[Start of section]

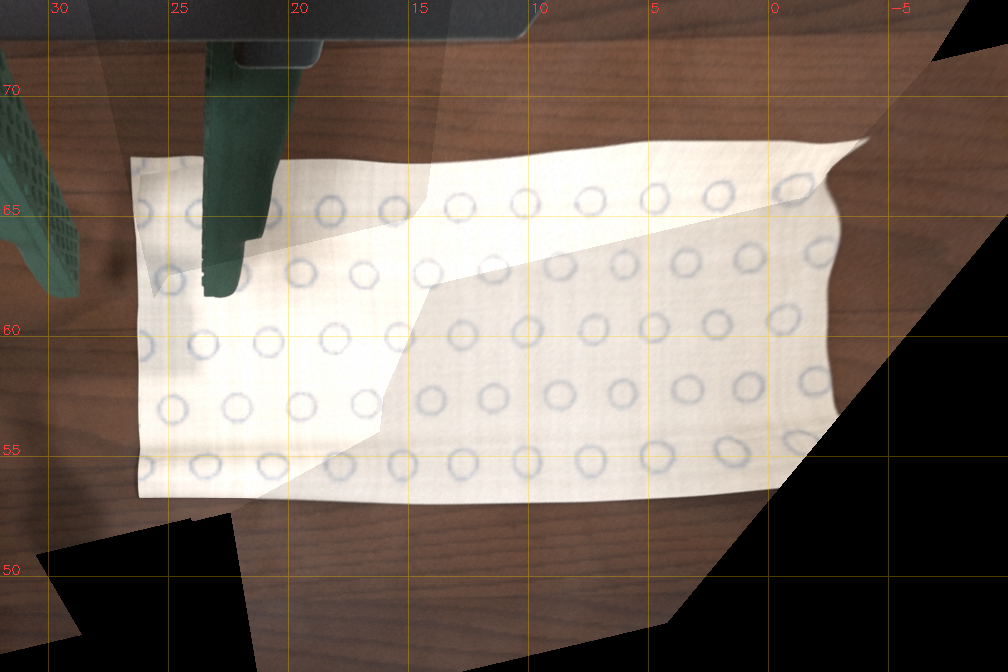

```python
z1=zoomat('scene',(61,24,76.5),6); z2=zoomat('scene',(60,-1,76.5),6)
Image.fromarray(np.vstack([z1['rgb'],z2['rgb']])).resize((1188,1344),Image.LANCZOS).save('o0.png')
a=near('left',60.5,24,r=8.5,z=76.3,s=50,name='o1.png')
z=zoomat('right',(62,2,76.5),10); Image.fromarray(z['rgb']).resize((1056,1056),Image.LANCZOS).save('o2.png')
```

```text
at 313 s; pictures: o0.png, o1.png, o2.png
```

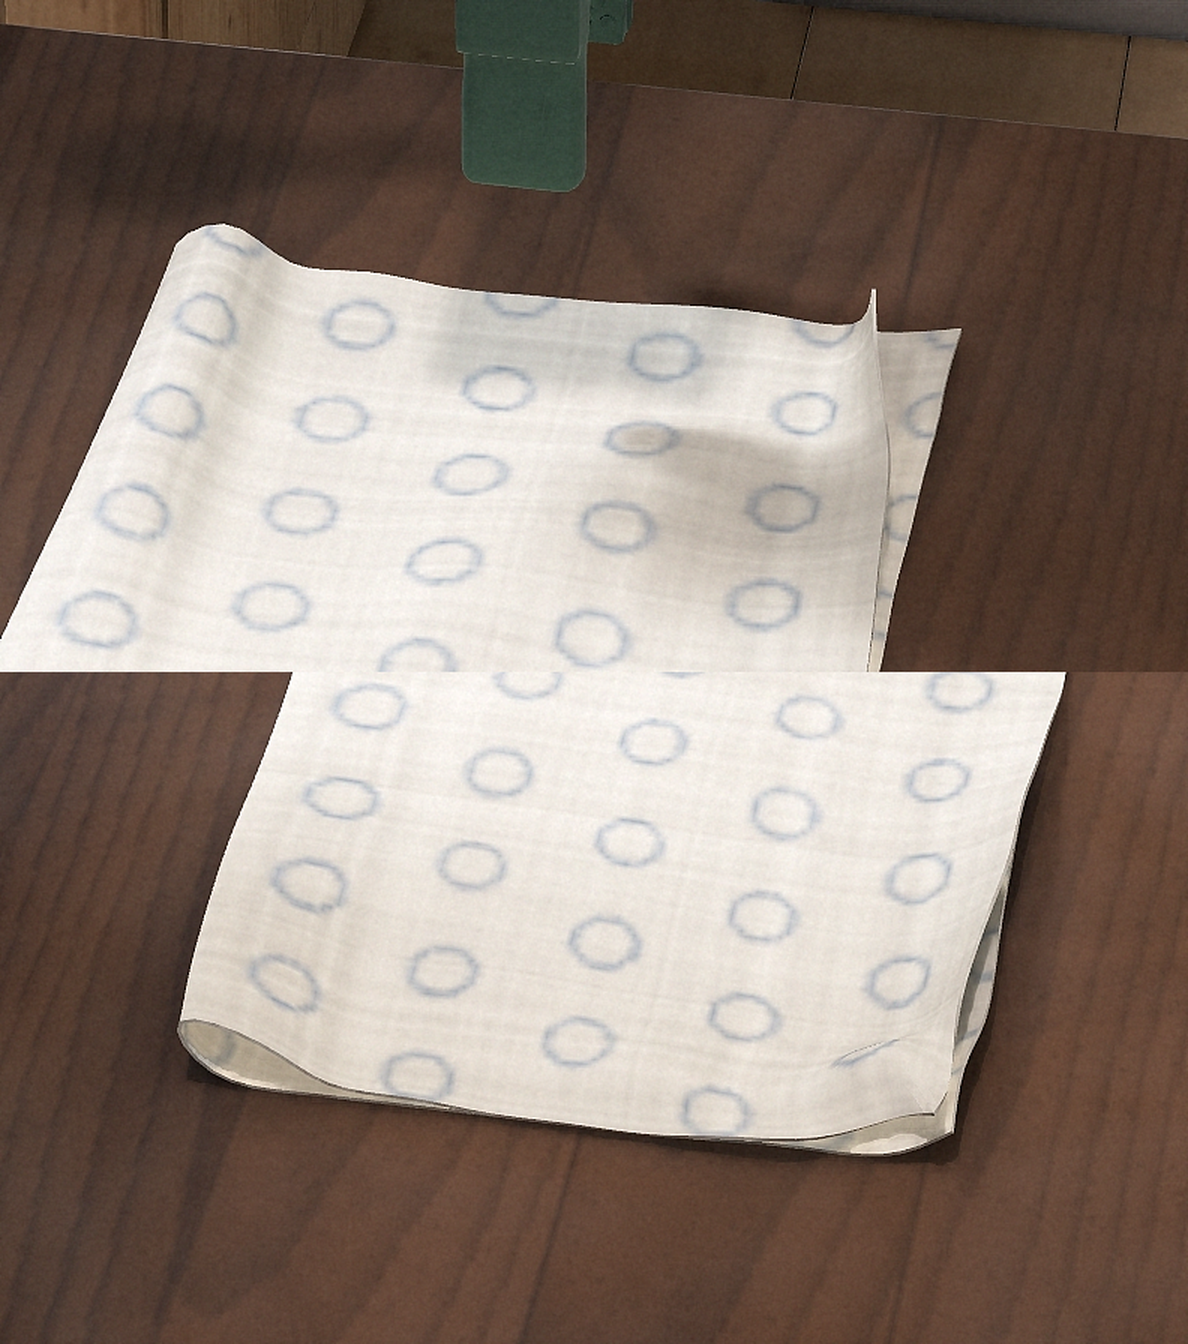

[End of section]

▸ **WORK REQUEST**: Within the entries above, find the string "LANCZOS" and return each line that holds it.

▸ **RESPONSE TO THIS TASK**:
Image.fromarray(np.vstack([z1['rgb'],z2['rgb']])).resize((1188,1344),Image.LANCZOS).save('o0.png')
z=zoomat('right',(62,2,76.5),10); Image.fromarray(z['rgb']).resize((1056,1056),Image.LANCZOS).save('o2.png')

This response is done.